Hodgkinson Must Put Siewert Out Of His Misery Now

As I sit in my office writing this article, Jan Siewert’s job as Huddersfield Town manager hangs in the balance. Patience with the young German coach appears to be finally wearing thin after his side fell to yet another defeat, this time at the hands of League One side Lincoln City.

That Siewert remains Town manager today is indeed a shock, considering the bizarre goings on at the John Smith’s Stadium last night. On the pitch the team were disjointed, lacking in creativity and quite frankly, a disgrace.

Off it the assembled press were left waiting in the cold as Siewert and his players remained locked in the dressing room. The impression given being that the manager was reading the riot act to his players – something seemingly in-keeping with the volatility he has demonstrated in his short tenure thus far.

As journalists waited for their customary post-match press conference with the manager they were treated to the strange sight of the chairman angrily pacing up and down the touchline, deep in conversation with an unknown person on his phone.

To add to the confusion, Julian Winter and Town’s head of communications seemed to be engaged in heated discussion as well. The signs were ominous and an announcement on Jan Siewert’s departure appeared imminent.

As this happened pictures emerged on social media of Dean Whitehead and other members of the coaching staff arriving at a hotel in a similar state of frenzy. Reports on social media claim that the group were talking tactics – the inference being that they were discussing their approach for the upcoming Fulham game without their boss.

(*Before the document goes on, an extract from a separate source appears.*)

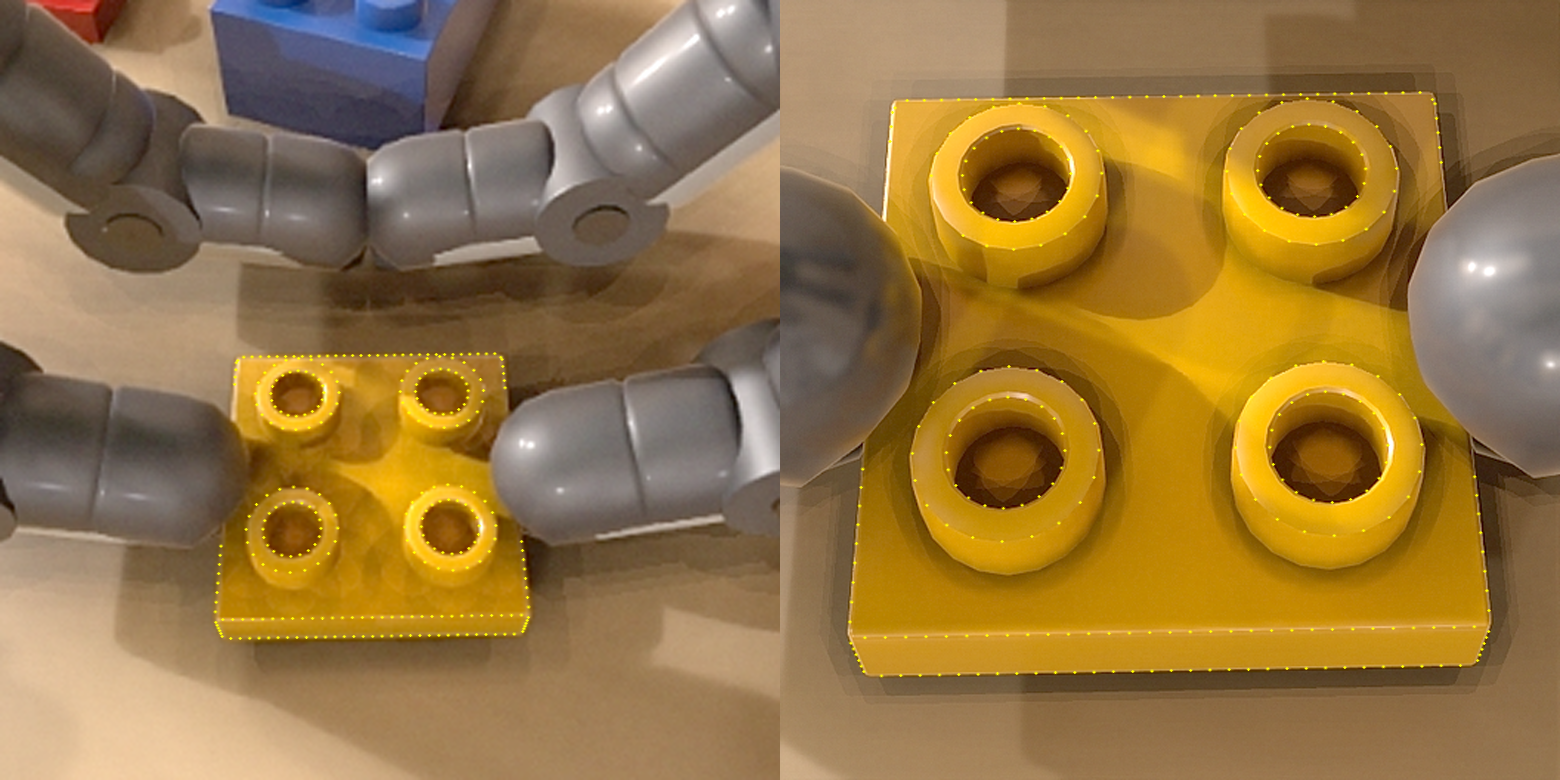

To everyone’s surprise Jan Siewert emerged an hour later than scheduled to greet the press and proffer his post-match opinions. Nothing he said was surprising, although thankfully he refrained from claiming his side ‘deserved something’ from the game this time.

He was bullish and angry, slamming the performances of his players and refusing to admit that he is under pressure. According to Siewert he and the chairman remain on the ‘same page’ about the team and their progress.

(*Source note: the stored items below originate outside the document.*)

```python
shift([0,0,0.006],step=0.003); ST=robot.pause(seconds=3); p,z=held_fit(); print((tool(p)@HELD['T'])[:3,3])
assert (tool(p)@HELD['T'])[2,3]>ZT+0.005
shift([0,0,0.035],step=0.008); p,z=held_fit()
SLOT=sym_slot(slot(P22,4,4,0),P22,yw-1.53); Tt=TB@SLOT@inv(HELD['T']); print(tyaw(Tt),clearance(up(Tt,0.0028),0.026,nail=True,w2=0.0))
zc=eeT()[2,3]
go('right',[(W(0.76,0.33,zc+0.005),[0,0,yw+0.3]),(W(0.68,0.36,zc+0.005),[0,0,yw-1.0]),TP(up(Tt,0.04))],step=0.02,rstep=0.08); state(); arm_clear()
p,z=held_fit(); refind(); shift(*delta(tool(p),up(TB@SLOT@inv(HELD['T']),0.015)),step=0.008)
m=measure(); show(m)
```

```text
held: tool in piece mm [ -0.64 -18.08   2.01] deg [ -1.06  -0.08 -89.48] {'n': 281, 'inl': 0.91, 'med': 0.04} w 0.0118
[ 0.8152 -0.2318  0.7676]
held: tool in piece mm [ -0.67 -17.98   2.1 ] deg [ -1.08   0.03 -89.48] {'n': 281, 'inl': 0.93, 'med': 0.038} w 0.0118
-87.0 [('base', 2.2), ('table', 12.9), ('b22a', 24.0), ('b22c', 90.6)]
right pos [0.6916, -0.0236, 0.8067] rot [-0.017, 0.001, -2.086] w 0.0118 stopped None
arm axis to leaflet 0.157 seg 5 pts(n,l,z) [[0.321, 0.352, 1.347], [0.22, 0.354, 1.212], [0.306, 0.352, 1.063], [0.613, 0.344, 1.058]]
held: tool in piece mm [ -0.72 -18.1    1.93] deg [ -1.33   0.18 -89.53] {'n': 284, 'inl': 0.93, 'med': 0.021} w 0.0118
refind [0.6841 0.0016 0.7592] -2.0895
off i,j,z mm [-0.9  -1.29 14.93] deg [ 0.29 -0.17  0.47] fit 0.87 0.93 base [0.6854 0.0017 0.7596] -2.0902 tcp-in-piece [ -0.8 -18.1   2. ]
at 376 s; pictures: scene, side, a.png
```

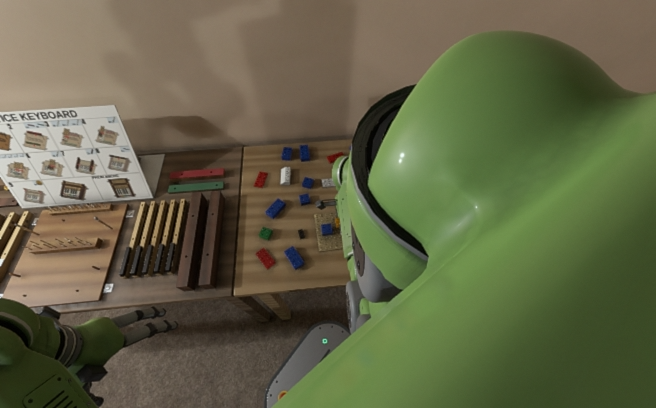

If that’s the case, I dread to think what is on that page. With the tide turning and public opinion firmly against Siewert let’s take a look at some of the main criticisms of Siewert and see if they are justified.

“He’s lost the dressing room!”

This statement is categorically wrong. Jan Siewert has not ‘lost the dressing room’ at Huddersfield Town, he never had it in the first place. According to Phil Hodgkinson, Siewert’s tenure began with players banging on his door demanding transfers away in the summer.

Faced with this fragmented dressing room, Siewert chose the stick in favour of the carrot as he continually blasted his players in the press. Bad results were followed by individual and collective criticisms which cannot have endeared him to his players.

Over the course of the summer Siewert seems to have worked on this, trying to create a friendlier atmosphere at the club. It hasn’t worked, many players seem to either not respect Siewert or still harbour a grudge against him from last season.

“There’s no progress!”

Those that still retain a sliver of goodwill for Jan Siewert will point to the two results at the end of last season against both Manchester United and Southampton. Town avoided defeat in both of those games, securing two 1-1 draws.

These results were heralded as huge positives for the team and the manager, but in reality they were nothing more than anomalies. Against a dreadful Manchester United side that would go on to lose at home to Cardiff in their following game, Town were beyond lucky to draw.

Had fortune favoured Solskjaer’s side they would have gone into the break 4-0 up and well and truly out of sight. Similarly Town should have been beaten by Southampton, but scraped a draw thanks to a goalkeeping error and an ‘on-the-beach’ Saints team.

The less said about this season the better. There have been very few signs of improvement or progress in the three games so far (two losses and one draw.) If you were asked to sum up Jan Siewert’s style in one succinct sentence, what could you possibly say?

I’d probably go for;

“Eleven unfit players repeating the same mistakes again and again.”

Should Siewert go?

Yes, yes and thrice yes. I have tried my best to bury my head in the sand, drown out the noise of the detractors and stick up for Siewert, but I can no longer do that. The poor results and performances are too much to take, and I fear that Siewert has reached a Rubicon.

There is no ‘best-case scenario’ anymore, he cannot rescue the situation and turn things around, he has shown nothing to suggest that he can do that anyway. Fans have lost confidence en masse, joining the players who seemingly did the same months ago.

Sacking Jan Siewert at this point is the kindest thing that Phil Hodgkinson can do. Putting the decision off and allowing him to further destroy his managerial career would be cruel and unnecessary.

A win percentage of 5.5% will be hard to sell to future employers, but it will be easier to explain than 3% or 4%. Phil, if you’re reading this, put him out his misery.